PNX Metals Limited (ASX:PNX): Time For A Financial Health Check

While small-cap stocks, such as PNX Metals Limited (ASX:PNX) with its market cap of A$11.08M, are popular for their explosive growth, investors should also be aware of their balance sheet to judge whether the company can survive a downturn. Given that PNX is not presently profitable, it’s crucial to assess the current state of its operations and pathway to profitability. Here are few basic financial health checks you should consider before taking the plunge. However, this commentary is still very high-level, so I’d encourage you to dig deeper yourself into PNX here.

Does PNX generate an acceptable amount of cash through operations?

Over the past year, PNX has maintained its debt levels at around A$1.2M – this includes both the current and long-term debt. At this constant level of debt, PNX currently has A$1.7M remaining in cash and short-term investments , ready to deploy into the business. However, its small level of operating cash flow means calculating cash-to-debt wouldn’t be too useful, though these low levels of cash means that operational efficiency is worth a look. As the purpose of this article is a high-level overview, I won’t be looking at this today, but you can examine some of PNX’s operating efficiency ratios such as ROA here.

Does PNX’s liquid assets cover its short-term commitments?

Looking at PNX’s most recent A$0.6M liabilities, it seems that the business has been able to meet these obligations given the level of current assets of A$2.1M, with a current ratio of 3.22x. Though, a ratio greater than 3x may be considered as too high, as PNX could be holding too much capital in a low-return investment environment.

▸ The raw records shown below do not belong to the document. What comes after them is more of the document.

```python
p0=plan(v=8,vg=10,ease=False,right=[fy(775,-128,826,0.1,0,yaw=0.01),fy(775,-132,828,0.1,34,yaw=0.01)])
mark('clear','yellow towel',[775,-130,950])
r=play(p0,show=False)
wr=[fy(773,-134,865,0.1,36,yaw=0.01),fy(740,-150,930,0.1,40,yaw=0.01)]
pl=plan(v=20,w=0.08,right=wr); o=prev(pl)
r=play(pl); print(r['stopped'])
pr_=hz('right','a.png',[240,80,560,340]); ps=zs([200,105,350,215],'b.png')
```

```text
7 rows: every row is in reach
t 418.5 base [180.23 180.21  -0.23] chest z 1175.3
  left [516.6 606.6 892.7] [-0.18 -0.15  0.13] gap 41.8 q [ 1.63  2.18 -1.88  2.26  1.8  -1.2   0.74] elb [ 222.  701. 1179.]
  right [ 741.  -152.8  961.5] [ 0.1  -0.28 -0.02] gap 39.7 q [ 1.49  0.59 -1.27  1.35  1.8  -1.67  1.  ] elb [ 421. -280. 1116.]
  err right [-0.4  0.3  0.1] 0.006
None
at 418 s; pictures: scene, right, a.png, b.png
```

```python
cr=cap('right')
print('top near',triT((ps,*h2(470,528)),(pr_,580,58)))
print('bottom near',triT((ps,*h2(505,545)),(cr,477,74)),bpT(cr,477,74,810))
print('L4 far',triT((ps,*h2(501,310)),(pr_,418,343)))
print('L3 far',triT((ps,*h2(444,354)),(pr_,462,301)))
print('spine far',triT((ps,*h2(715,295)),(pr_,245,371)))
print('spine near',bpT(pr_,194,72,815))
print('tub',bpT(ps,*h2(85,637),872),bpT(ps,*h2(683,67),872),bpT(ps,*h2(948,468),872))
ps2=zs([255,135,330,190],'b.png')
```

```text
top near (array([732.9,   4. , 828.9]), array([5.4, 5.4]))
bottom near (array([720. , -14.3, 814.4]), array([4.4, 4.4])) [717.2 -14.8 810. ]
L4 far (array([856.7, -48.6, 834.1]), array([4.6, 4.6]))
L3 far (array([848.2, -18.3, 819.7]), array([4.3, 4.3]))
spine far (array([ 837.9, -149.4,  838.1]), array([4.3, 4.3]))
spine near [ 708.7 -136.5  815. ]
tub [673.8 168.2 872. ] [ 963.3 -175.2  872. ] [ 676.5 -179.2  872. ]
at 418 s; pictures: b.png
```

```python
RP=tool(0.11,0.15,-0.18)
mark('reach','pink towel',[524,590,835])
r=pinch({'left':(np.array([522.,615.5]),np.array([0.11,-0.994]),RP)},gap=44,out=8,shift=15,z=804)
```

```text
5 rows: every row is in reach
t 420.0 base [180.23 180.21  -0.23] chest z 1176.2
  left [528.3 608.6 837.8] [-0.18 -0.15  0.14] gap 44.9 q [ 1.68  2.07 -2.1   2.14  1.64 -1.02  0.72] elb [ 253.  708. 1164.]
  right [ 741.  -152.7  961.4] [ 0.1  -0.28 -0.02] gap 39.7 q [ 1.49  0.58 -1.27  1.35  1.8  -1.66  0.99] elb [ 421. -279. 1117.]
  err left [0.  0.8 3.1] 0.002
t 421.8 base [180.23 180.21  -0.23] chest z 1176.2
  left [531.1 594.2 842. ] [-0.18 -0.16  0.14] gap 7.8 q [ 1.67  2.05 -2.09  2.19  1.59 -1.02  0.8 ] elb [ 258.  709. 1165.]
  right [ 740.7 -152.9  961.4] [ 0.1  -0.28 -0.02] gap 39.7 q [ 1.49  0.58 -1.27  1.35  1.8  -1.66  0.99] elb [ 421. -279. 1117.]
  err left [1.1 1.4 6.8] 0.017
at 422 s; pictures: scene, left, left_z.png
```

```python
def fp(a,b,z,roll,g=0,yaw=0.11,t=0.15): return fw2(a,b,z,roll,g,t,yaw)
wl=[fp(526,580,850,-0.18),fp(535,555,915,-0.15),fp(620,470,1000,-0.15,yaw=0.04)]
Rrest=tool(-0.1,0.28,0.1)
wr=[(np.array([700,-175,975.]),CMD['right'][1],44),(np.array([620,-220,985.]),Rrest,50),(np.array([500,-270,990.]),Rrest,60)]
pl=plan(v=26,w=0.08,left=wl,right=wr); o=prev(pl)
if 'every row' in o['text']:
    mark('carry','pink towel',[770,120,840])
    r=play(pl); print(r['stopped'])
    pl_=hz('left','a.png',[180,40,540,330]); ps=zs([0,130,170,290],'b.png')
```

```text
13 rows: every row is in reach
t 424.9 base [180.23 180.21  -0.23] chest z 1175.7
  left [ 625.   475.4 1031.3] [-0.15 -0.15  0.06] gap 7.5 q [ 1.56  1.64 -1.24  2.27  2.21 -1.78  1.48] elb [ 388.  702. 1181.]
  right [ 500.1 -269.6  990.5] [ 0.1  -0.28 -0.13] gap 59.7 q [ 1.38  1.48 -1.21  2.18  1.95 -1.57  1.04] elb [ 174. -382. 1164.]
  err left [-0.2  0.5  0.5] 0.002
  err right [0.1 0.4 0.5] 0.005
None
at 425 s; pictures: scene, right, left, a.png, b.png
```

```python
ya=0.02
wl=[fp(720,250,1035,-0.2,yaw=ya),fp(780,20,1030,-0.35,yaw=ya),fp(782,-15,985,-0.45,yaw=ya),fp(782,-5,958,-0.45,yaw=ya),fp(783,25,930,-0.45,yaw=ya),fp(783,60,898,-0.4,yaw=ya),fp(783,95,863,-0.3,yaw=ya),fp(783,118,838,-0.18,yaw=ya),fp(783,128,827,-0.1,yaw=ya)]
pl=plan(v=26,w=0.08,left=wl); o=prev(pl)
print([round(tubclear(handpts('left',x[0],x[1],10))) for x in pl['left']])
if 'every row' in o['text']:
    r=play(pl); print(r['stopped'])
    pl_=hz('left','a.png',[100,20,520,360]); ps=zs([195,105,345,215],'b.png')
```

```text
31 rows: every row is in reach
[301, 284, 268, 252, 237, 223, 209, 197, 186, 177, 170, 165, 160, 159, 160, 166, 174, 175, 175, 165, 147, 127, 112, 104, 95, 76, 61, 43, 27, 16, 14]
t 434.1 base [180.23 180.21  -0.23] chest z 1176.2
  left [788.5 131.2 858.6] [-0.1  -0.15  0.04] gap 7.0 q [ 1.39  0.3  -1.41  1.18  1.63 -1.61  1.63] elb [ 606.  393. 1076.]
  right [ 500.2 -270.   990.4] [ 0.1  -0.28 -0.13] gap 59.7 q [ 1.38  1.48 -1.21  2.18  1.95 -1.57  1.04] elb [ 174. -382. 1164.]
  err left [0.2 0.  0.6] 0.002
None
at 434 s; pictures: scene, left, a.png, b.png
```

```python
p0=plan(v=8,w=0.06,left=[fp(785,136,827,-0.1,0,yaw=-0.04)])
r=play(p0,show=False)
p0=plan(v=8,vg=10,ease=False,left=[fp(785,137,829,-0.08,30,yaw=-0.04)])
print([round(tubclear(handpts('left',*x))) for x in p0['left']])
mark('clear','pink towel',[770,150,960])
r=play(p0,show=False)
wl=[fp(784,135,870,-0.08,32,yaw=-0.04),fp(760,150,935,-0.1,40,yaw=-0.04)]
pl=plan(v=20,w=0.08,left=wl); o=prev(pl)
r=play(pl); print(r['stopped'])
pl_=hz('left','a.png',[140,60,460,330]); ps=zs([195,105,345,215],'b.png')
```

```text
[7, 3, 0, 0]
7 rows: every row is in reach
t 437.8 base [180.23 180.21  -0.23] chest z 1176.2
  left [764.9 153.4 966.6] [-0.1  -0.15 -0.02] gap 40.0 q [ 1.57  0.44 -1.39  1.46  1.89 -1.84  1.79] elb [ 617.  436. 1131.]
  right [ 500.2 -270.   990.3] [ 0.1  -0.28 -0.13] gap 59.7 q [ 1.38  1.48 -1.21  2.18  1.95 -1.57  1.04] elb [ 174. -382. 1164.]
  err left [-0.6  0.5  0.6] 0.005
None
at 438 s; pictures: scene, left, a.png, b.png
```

ASX:PNX Historical Debt Dec 20th 17
ASX:PNX Historical Debt Dec 20th 17

Is PNX’s level of debt at an acceptable level?

PNX’s level of debt is appropriate relative to its total equity, at 21.62%. This range is considered safe as PNX is not taking on too much debt obligation, which may be constraining for future growth. Investors’ risk associated with debt is very low with PNX, and the company has plenty of headroom and ability to raise debt should it need to in the future.

Next Steps:

Are you a shareholder? PNX’s low debt is also met with low coverage. This indicates room for improvement as its cash flow covers less than a quarter of its borrowings, which means its operating efficiency could be better. Though, the company will be able to pay all of its upcoming liabilities from its current short-term assets. Given that PNX’s financial situation may change. You should always be keeping abreast of market expectations for PNX’s future growth on our free analysis platform.